A dress code and related working conditions contributed to my decision to not accept an apprenticeship as a draftsman with an architectural firm when I was age 21 – 40 years ago. The draftsmen were required to wear suits and ties. I’ve never been a suit and tie kind of guy. Also, no soft drinks and junk food anywhere near the work stations, as well as no music allowed. For me to be engaged in art – drawing – I’d have to have the right music on in the background, soft drinks and junk food within reach, and dressed casual for comfort.

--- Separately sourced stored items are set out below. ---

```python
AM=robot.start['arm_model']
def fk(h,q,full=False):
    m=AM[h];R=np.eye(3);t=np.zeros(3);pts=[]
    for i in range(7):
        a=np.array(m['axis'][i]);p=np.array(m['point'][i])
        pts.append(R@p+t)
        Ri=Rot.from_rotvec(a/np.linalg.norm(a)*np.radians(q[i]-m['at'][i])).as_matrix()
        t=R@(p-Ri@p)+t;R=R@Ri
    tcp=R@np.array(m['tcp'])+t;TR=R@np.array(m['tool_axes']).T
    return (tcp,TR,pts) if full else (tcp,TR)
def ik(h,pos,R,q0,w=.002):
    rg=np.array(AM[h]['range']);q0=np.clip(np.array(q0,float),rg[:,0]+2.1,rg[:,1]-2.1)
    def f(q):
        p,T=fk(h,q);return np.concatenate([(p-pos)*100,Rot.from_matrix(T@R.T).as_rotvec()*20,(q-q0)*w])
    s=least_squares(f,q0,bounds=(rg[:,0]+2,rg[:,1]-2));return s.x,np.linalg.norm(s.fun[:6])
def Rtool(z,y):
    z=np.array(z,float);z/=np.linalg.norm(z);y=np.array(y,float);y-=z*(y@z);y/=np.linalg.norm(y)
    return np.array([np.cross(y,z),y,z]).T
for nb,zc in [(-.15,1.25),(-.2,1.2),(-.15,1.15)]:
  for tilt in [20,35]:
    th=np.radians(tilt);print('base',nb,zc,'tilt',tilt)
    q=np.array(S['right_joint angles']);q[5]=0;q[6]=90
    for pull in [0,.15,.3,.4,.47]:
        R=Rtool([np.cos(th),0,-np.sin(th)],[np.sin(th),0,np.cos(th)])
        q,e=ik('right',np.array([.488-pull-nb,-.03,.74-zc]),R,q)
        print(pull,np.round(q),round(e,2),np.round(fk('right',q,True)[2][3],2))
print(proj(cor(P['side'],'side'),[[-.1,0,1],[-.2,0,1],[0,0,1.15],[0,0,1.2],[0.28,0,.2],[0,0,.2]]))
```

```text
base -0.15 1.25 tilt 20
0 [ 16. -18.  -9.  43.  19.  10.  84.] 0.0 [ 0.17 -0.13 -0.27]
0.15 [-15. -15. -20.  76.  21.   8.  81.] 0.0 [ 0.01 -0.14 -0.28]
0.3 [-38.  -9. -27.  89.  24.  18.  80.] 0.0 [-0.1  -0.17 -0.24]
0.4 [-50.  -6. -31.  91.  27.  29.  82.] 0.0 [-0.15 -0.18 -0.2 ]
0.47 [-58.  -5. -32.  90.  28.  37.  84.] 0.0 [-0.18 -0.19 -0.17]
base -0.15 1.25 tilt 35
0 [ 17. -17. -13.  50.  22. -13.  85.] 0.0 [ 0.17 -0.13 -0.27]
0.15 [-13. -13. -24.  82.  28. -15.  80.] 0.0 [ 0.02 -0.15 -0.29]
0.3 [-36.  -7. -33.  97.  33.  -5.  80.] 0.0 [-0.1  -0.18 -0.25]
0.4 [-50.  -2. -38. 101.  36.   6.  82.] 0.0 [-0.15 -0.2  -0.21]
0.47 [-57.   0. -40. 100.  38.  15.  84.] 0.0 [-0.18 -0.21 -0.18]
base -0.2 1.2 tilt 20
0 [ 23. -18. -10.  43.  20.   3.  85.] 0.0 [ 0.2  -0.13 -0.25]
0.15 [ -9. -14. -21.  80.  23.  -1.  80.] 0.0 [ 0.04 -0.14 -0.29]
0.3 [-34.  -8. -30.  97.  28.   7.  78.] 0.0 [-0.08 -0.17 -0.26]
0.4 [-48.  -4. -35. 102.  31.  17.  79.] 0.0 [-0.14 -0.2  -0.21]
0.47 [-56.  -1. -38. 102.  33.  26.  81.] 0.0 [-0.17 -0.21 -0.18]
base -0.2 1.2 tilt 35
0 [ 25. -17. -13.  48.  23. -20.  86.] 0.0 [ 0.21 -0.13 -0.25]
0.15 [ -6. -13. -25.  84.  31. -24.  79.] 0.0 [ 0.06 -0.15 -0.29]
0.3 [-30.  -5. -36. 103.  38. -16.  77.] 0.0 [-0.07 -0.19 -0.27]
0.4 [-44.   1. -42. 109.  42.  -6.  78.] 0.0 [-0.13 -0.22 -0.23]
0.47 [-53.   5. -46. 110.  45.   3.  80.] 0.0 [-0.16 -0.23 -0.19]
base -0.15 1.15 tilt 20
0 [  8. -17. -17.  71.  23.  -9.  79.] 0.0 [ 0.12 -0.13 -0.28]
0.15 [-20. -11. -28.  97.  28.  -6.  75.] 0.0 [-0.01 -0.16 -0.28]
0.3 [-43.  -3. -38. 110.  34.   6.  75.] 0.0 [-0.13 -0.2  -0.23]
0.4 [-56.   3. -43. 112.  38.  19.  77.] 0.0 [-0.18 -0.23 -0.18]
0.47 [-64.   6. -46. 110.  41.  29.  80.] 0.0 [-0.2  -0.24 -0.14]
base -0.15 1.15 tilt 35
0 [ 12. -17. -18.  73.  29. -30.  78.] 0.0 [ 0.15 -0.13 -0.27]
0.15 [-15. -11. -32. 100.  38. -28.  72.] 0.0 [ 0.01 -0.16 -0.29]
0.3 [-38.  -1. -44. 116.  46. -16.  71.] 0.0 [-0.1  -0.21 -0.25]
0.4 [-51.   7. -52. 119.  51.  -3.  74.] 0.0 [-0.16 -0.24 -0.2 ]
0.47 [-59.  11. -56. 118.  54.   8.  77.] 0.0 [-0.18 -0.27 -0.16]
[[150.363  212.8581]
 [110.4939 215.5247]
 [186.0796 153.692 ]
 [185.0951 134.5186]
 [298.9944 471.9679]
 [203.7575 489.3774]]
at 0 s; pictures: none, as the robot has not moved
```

So I chose another profession for apprenticeship, on-the-job-training, hands-on experience, earn while I learn. I worked in electronics repair for 10 years. My first full time profession. Eventually I ran night and weekend service calls mainly at bars and nightclubs to repair juke boxes, pinball games and video games. My professional life ended up meshing perfectly with my social life. When visiting those same places on my own time in normal casual clothing the female customers at those places would not give me the time of day – or night. When there in uniform and on a service call women would approach me and ask me out. Or usually inviting me to come home with them for dinner because I was so skinny back then they were concerned for my health and wanted to put more meat on my bones. So that’s the way it went with plenty of hamburger helper meals. Why me? Why not other men in better condition? The uniform. One woman explained it to me when I once inquired. “Your uniform has your name tag on it so you can’t lie about your name like most men here do. Your uniform has the name of the company you work for so you can’t lie about your profession and where you work like most men here do, and we’ll know where to find you. Your uniform is proof you have a job, income, and here we can see you doing your job – electronics repair – so we know you are not a dumbass.”

Also, most businesses – such as stores – have dress codes. “No shirt, no shoes, no service” reads the posted signs. Those dress codes are mainly for health reasons. The bottom line is you can get kicked out of a store same as being kicked out of a country for not dressing appropriately.

Even nudists at a nude beach have a kind of dress code. Or lack of. Yeah, funny.

Want to dress a certain way? Then go to where others dress that way.

“When in Rome, do as the Romans.” Meaning, when visiting a foreign land, follow the customs of those who live in it. At dinner one evening here in the U.S.A.with my brother-in-law visiting from England, he noticed I was handling the knife and fork the way the British do instead of the way Americans do. He inquired. I explained by modifying the old “When in Rome” saying. I said, “When in good company” (meaning him as my guest), “do as the good company does.” I added a discovered truth. “Your way is more practical anyway.” That got me some respect for respecting the ways of guests within my own country. I did not have to give up my own identity to be reasonable. There usually is a right place and time for most things. Make foreigners feel welcome. It’s the diplomatic thing to do. It could result in experiencing the best of both worlds.